Saturday, June 17, 2023

Handwriting And Computer

Consulting Stock Picture

In the Catholic Times column: Are you at peace today? the nun in her weekly column gives the readers some thoughts on our use of computers and our losing the need for handwriting.
 
"When I write with a pencil, I feel my body is pushing the writing." These are the words of a Korean novelist. If you write with a pencil, your body feels the writing, what does this feel like? Does it feel like I'm telling the story of life and soul engraved on my body?

" … This father has been praying for you and will continue to pray every day for you to become a great disciple and a true disciple for the poor people in this society for the rest of your life. All I can do for you is this."  

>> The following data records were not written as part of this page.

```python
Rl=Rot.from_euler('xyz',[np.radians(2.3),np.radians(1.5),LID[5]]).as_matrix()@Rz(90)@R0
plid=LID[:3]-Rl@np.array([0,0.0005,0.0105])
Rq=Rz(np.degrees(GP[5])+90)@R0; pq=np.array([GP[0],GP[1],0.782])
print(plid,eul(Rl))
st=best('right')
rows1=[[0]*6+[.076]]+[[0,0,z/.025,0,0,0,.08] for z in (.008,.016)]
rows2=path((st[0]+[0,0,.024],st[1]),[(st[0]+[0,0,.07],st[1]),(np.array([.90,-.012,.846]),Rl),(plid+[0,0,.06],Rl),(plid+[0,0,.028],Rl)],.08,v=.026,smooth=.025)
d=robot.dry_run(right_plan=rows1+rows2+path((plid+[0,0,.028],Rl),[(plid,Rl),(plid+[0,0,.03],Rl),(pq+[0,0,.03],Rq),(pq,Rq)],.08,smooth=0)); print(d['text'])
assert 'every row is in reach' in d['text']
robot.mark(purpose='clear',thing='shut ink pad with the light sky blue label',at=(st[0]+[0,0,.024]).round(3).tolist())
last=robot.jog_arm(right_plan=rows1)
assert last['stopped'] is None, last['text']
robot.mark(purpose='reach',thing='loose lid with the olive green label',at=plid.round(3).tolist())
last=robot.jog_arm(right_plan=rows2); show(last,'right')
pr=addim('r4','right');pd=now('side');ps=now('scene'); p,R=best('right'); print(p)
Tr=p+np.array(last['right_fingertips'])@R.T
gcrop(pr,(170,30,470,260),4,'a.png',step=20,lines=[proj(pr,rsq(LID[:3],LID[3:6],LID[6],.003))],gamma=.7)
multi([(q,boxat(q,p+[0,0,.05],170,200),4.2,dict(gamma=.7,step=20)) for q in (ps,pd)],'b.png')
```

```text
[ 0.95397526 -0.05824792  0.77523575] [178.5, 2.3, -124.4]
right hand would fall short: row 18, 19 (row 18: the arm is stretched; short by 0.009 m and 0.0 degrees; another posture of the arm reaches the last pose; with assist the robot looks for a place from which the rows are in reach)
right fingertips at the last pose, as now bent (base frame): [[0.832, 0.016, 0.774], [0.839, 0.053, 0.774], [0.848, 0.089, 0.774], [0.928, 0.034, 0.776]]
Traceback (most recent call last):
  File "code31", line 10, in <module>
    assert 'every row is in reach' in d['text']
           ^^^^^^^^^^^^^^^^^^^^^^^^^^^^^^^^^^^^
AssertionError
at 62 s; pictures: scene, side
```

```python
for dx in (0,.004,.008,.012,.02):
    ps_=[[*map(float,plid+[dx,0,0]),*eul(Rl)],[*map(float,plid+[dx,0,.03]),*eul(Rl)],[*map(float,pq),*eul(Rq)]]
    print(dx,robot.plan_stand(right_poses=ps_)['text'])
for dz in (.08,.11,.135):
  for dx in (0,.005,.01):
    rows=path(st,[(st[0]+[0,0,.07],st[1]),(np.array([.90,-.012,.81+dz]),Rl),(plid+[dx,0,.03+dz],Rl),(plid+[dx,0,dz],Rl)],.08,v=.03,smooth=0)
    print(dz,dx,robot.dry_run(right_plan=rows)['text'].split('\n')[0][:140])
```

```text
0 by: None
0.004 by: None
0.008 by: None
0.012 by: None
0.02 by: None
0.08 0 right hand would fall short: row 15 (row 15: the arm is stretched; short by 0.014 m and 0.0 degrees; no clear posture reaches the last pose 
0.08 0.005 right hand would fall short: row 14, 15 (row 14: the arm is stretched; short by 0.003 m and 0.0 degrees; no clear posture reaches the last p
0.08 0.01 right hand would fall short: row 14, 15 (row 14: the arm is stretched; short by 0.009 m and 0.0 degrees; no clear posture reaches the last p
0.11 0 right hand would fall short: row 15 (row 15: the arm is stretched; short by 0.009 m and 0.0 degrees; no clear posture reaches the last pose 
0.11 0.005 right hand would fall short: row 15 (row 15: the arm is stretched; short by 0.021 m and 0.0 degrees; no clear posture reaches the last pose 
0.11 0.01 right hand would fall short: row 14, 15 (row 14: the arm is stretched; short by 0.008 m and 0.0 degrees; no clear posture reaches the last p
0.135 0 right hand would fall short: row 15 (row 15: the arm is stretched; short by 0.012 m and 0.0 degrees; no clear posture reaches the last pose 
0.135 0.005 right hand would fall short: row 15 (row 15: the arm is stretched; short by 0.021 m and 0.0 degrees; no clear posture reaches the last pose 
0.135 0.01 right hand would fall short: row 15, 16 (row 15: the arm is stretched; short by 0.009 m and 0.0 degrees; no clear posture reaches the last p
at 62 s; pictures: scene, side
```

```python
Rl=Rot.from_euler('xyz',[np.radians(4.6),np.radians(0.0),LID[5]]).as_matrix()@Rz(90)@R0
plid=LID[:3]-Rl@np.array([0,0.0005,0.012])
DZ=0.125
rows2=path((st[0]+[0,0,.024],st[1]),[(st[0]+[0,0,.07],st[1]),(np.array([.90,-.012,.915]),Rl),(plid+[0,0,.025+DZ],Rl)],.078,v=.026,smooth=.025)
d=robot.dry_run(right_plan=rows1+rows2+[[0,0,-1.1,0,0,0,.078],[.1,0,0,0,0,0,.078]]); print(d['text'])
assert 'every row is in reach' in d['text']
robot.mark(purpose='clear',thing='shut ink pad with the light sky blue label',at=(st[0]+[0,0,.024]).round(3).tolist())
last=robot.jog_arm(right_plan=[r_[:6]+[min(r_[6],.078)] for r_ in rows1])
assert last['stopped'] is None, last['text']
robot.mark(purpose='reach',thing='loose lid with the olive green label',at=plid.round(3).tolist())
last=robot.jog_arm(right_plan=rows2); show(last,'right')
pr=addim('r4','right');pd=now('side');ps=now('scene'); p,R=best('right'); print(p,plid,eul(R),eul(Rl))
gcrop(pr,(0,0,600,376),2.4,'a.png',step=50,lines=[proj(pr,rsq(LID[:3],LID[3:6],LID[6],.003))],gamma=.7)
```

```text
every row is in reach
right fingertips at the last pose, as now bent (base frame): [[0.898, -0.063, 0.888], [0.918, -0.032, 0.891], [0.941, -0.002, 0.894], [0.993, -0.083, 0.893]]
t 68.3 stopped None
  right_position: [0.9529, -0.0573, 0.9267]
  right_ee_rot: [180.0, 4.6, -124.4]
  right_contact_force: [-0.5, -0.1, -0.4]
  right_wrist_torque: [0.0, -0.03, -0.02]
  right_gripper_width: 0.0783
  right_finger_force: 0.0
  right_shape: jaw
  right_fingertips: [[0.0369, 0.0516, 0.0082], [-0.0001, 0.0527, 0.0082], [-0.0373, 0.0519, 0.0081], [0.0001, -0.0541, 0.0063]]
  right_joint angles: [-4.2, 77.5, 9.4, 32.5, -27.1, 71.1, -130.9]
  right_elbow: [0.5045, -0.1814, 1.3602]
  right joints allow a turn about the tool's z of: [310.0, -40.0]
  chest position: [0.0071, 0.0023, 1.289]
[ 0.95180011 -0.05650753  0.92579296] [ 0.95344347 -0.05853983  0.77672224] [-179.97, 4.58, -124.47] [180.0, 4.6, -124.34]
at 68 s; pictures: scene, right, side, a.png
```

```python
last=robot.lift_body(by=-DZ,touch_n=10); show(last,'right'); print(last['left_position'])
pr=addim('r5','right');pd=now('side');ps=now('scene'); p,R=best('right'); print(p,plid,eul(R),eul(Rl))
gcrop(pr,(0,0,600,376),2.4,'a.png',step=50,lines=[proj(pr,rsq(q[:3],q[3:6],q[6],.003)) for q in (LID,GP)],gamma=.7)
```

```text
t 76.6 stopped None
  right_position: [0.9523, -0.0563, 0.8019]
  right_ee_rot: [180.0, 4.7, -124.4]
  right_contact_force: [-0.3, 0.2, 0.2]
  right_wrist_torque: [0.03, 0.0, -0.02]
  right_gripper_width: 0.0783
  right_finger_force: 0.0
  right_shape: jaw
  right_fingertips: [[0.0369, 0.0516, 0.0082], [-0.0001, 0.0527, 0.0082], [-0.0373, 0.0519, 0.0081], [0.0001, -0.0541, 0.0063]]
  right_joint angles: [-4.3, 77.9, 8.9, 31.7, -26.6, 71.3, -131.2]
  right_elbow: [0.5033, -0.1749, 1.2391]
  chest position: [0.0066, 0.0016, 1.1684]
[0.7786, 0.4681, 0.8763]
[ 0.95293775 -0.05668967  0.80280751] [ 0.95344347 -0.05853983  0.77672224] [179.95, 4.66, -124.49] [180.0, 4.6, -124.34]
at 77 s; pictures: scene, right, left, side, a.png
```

One day, while cleaning out the bookshelves, she found the above letter written by her father a long time ago. It was heartbreaking to the point of tears. It was a letter mixed with Chinese characters in an old fashion handwriting style that came from an old man, easily imagining her father's dim eyes and trembling hands. The letters were yellow and old, but the handwriting was alive and moving. As the years passed and she got older her father's handwriting returned to her with greater meaning.
 
When she first received this letter, she thought only of the contents. However, now she senses her father's breath from each of the strokes of the letters. Is it not said that the script is the "mirror of the heart"? The warm heart of her father found it difficult to express his love but was conveyed warmly in the handwriting. Then, she thought: "What if this letter was printed on a computer?" She wondered if her heart would be so moved. If so, it would have been a letter that would have been concluded by reading the contents.  
 
Computers are described as an 'a tool that extends the body and sensory functions' (Marshall McLuhan). The computer, which handles work faster than the speed of her body, has become a part of her body. As she repeats writing, erasing, searching, copying, and pasting at high speed, the computer becomes one with her. Sometimes the computer becomes the owner and she is dragged along. Otherwise, when she leaves the computer, she doesn't even remember what she was doing.  
 
There is a line from a poem by William Stafford, "When I close the book, I see that I have left my head in the book." I think the expression 'I left my head on the computer after I turned it off' would be correct. The moment you work hard on something and save it to your computer, your brain doesn't want to remember it anymore. So, is the brain resting?
 
When she was studying abroad in the United States, she wrote a diary with a pencil almost every day. It was a diary that was turned into prayer while struggling to learn English and trying to overcome cultural barriers. While writing a diary with a pencil, she passionately met God. On days of pain, she wrote down her anger, on days of solitude, on loneliness, and on days of sadness, she wrote down her sorrow. Sometimes like a raging wave, sometimes like a soft flower petal. Looking back now, she wonders if she had ever introspected and faced the Lord as deeply as she did back then. The diary was her sincere confession of faith, and at the same time, she received the joy of being purified as a gift. Although now the hand holding the pencil has moved to the computer. Still, traces of her handwriting days remain in her hands and return to her in memory. A new change does not erase all of the old. What is stored in the body cannot be erased.